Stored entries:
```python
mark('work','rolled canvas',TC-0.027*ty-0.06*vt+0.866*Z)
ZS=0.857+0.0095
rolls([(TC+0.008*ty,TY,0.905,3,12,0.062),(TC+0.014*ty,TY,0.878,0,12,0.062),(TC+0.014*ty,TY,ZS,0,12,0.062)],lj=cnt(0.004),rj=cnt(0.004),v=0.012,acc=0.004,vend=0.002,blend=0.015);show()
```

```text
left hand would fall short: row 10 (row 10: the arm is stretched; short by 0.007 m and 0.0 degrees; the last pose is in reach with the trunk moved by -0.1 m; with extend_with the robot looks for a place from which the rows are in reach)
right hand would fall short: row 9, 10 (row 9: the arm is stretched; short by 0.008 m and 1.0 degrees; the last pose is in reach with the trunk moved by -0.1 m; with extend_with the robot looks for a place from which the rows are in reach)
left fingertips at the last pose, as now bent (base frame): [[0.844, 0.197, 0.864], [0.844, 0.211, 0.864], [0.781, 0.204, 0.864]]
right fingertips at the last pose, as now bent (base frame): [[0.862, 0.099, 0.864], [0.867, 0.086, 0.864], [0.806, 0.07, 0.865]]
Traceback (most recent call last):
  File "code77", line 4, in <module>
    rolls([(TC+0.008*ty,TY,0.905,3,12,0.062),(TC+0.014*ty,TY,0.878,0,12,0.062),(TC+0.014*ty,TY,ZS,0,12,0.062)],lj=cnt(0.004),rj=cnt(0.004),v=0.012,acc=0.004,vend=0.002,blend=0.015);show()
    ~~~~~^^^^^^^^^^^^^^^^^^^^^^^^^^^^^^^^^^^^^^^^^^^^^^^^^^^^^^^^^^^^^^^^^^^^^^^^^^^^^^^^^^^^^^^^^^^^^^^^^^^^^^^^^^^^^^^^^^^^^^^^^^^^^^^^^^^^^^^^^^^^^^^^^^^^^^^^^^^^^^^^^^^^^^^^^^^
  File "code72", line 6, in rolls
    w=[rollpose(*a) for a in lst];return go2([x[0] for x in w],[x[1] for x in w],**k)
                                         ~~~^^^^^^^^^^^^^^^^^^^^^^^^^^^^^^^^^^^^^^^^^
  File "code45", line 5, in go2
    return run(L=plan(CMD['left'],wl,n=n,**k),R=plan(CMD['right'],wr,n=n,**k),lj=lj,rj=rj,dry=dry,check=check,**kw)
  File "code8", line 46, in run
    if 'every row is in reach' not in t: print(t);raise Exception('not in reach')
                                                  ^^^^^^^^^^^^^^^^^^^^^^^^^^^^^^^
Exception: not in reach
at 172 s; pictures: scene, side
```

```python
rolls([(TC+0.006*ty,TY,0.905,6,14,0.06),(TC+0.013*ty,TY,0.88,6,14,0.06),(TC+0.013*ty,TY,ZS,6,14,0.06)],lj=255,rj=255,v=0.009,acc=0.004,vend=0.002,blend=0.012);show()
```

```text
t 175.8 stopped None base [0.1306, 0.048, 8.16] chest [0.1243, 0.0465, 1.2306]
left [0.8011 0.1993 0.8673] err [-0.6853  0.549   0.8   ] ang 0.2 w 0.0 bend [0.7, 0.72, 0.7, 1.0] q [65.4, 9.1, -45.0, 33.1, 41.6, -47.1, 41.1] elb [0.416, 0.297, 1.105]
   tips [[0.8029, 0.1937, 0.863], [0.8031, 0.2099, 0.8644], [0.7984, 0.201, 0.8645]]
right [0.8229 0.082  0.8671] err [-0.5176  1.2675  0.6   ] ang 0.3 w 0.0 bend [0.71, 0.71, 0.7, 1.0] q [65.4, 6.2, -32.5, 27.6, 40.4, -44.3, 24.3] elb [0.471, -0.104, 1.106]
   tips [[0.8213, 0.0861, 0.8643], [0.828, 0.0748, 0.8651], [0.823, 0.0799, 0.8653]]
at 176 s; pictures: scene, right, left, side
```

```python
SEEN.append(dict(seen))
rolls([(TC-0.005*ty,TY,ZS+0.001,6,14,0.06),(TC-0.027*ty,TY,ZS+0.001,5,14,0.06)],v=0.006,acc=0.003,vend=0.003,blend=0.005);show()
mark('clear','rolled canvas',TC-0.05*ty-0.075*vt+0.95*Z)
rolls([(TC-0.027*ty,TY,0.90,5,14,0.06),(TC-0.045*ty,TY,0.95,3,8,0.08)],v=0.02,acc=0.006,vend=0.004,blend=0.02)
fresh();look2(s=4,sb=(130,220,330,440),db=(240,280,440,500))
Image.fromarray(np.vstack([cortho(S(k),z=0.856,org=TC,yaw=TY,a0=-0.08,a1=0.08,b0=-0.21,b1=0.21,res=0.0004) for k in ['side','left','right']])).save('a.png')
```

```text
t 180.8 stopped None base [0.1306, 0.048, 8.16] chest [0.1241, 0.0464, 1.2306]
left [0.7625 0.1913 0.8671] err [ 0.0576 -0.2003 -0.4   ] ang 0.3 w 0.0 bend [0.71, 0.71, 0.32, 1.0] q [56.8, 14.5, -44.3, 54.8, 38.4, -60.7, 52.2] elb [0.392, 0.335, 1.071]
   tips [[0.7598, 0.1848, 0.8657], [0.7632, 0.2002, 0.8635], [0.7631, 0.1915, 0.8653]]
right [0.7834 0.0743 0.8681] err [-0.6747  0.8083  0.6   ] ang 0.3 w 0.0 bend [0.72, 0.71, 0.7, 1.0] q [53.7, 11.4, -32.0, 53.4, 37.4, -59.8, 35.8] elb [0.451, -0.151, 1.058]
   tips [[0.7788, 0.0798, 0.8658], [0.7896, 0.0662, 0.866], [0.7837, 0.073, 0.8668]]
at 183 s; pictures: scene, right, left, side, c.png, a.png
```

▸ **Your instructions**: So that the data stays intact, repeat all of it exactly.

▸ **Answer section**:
```python
mark('work','rolled canvas',TC-0.027*ty-0.06*vt+0.866*Z)
ZS=0.857+0.0095
rolls([(TC+0.008*ty,TY,0.905,3,12,0.062),(TC+0.014*ty,TY,0.878,0,12,0.062),(TC+0.014*ty,TY,ZS,0,12,0.062)],lj=cnt(0.004),rj=cnt(0.004),v=0.012,acc=0.004,vend=0.002,blend=0.015);show()
```

```text
left hand would fall short: row 10 (row 10: the arm is stretched; short by 0.007 m and 0.0 degrees; the last pose is in reach with the trunk moved by -0.1 m; with extend_with the robot looks for a place from which the rows are in reach)
right hand would fall short: row 9, 10 (row 9: the arm is stretched; short by 0.008 m and 1.0 degrees; the last pose is in reach with the trunk moved by -0.1 m; with extend_with the robot looks for a place from which the rows are in reach)
left fingertips at the last pose, as now bent (base frame): [[0.844, 0.197, 0.864], [0.844, 0.211, 0.864], [0.781, 0.204, 0.864]]
right fingertips at the last pose, as now bent (base frame): [[0.862, 0.099, 0.864], [0.867, 0.086, 0.864], [0.806, 0.07, 0.865]]
Traceback (most recent call last):
  File "code77", line 4, in <module>
    rolls([(TC+0.008*ty,TY,0.905,3,12,0.062),(TC+0.014*ty,TY,0.878,0,12,0.062),(TC+0.014*ty,TY,ZS,0,12,0.062)],lj=cnt(0.004),rj=cnt(0.004),v=0.012,acc=0.004,vend=0.002,blend=0.015);show()
    ~~~~~^^^^^^^^^^^^^^^^^^^^^^^^^^^^^^^^^^^^^^^^^^^^^^^^^^^^^^^^^^^^^^^^^^^^^^^^^^^^^^^^^^^^^^^^^^^^^^^^^^^^^^^^^^^^^^^^^^^^^^^^^^^^^^^^^^^^^^^^^^^^^^^^^^^^^^^^^^^^^^^^^^^^^^^^^^^
  File "code72", line 6, in rolls
    w=[rollpose(*a) for a in lst];return go2([x[0] for x in w],[x[1] for x in w],**k)
                                         ~~~^^^^^^^^^^^^^^^^^^^^^^^^^^^^^^^^^^^^^^^^^
  File "code45", line 5, in go2
    return run(L=plan(CMD['left'],wl,n=n,**k),R=plan(CMD['right'],wr,n=n,**k),lj=lj,rj=rj,dry=dry,check=check,**kw)
  File "code8", line 46, in run
    if 'every row is in reach' not in t: print(t);raise Exception('not in reach')
                                                  ^^^^^^^^^^^^^^^^^^^^^^^^^^^^^^^
Exception: not in reach
at 172 s; pictures: scene, side
```

```python
rolls([(TC+0.006*ty,TY,0.905,6,14,0.06),(TC+0.013*ty,TY,0.88,6,14,0.06),(TC+0.013*ty,TY,ZS,6,14,0.06)],lj=255,rj=255,v=0.009,acc=0.004,vend=0.002,blend=0.012);show()
```

```text
t 175.8 stopped None base [0.1306, 0.048, 8.16] chest [0.1243, 0.0465, 1.2306]
left [0.8011 0.1993 0.8673] err [-0.6853  0.549   0.8   ] ang 0.2 w 0.0 bend [0.7, 0.72, 0.7, 1.0] q [65.4, 9.1, -45.0, 33.1, 41.6, -47.1, 41.1] elb [0.416, 0.297, 1.105]
   tips [[0.8029, 0.1937, 0.863], [0.8031, 0.2099, 0.8644], [0.7984, 0.201, 0.8645]]
right [0.8229 0.082  0.8671] err [-0.5176  1.2675  0.6   ] ang 0.3 w 0.0 bend [0.71, 0.71, 0.7, 1.0] q [65.4, 6.2, -32.5, 27.6, 40.4, -44.3, 24.3] elb [0.471, -0.104, 1.106]
   tips [[0.8213, 0.0861, 0.8643], [0.828, 0.0748, 0.8651], [0.823, 0.0799, 0.8653]]
at 176 s; pictures: scene, right, left, side
```

```python
SEEN.append(dict(seen))
rolls([(TC-0.005*ty,TY,ZS+0.001,6,14,0.06),(TC-0.027*ty,TY,ZS+0.001,5,14,0.06)],v=0.006,acc=0.003,vend=0.003,blend=0.005);show()
mark('clear','rolled canvas',TC-0.05*ty-0.075*vt+0.95*Z)
rolls([(TC-0.027*ty,TY,0.90,5,14,0.06),(TC-0.045*ty,TY,0.95,3,8,0.08)],v=0.02,acc=0.006,vend=0.004,blend=0.02)
fresh();look2(s=4,sb=(130,220,330,440),db=(240,280,440,500))
Image.fromarray(np.vstack([cortho(S(k),z=0.856,org=TC,yaw=TY,a0=-0.08,a1=0.08,b0=-0.21,b1=0.21,res=0.0004) for k in ['side','left','right']])).save('a.png')
```

```text
t 180.8 stopped None base [0.1306, 0.048, 8.16] chest [0.1241, 0.0464, 1.2306]
left [0.7625 0.1913 0.8671] err [ 0.0576 -0.2003 -0.4   ] ang 0.3 w 0.0 bend [0.71, 0.71, 0.32, 1.0] q [56.8, 14.5, -44.3, 54.8, 38.4, -60.7, 52.2] elb [0.392, 0.335, 1.071]
   tips [[0.7598, 0.1848, 0.8657], [0.7632, 0.2002, 0.8635], [0.7631, 0.1915, 0.8653]]
right [0.7834 0.0743 0.8681] err [-0.6747  0.8083  0.6   ] ang 0.3 w 0.0 bend [0.72, 0.71, 0.7, 1.0] q [53.7, 11.4, -32.0, 53.4, 37.4, -59.8, 35.8] elb [0.451, -0.151, 1.058]
   tips [[0.7788, 0.0798, 0.8658], [0.7896, 0.0662, 0.866], [0.7837, 0.073, 0.8668]]
at 183 s; pictures: scene, right, left, side, c.png, a.png
```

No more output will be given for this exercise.